Она так и осталась навсегда ослепленной немеркнущим шахерезадо-гаремным таинством брака. Этому таинству как-то износу не было. Оно завораживающе мерцало, оно зазывно поблескивало в конце дня и помогало сносить глумливый будничный кнут. Монька терпеливо исполняла все ритуалы игры — именно потому, что эта взрослая, криводушная, не ею заведенная игра, именуемая Институтом брака, изматывающая, отягченная кучей пресных мелочных правил, нудных обрядов и ежечасных драконовских штрафов, унылая игра, гарантирующая выносливому победителю стопроцентное благопристойное отупение, — эта игра имела узенький еженощный просвет. Убитые бытом бабьи существа, — те, которые заморенно и, в соответствии со своими обыденнопостными способностями, регулярно выплачивают ночной оброк супружества (и получают соответственно по труду), в этом просвете умеют только добыть свое временное пособие по фактической бесполости — захватанный черствый пряник в компенсацию рабьего терпения, воловьего труда, собачьего быта, а многие несут и вовсе беспряничную, последнюю за день трудовую повинность.

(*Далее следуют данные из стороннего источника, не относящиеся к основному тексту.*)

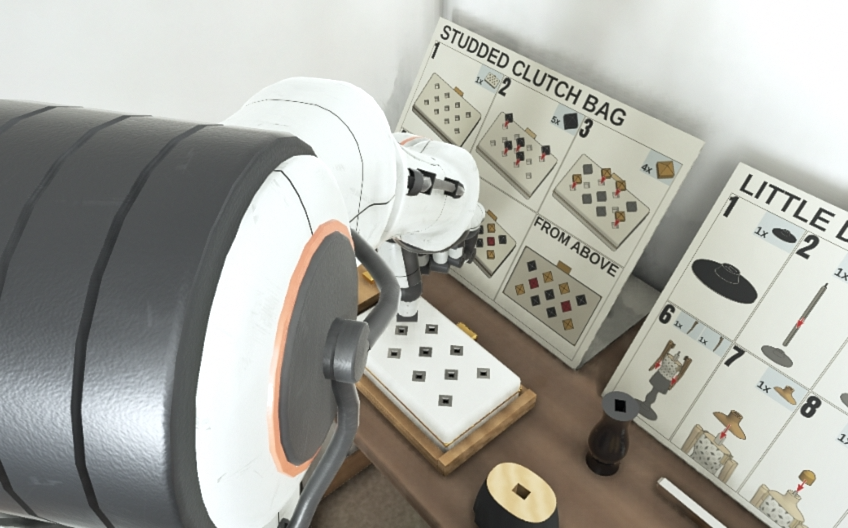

Не так было у Раймонды. С остервенелым восторгом она протискивалась в долгожданную, сияющую, узкую, как игольное ушко, скважину — и попадала в лицемерно скрываемый рай.
В райском саду росло Дерево.
Книжки, которые Монька не читала, именуют его по-разному: Жезл жизни, Корень страсти. Коралловая ветвь, Зверь, Дьявол, Воробышек, Ночная змея, Кальсонная гадюка и даже Кортик-девок-портить — в зависимости от темперамента и эстетических устоев народа, к которому принадлежит автор, а также от местных климатических условий, калорийности пищи и его личной склонности к преувеличению.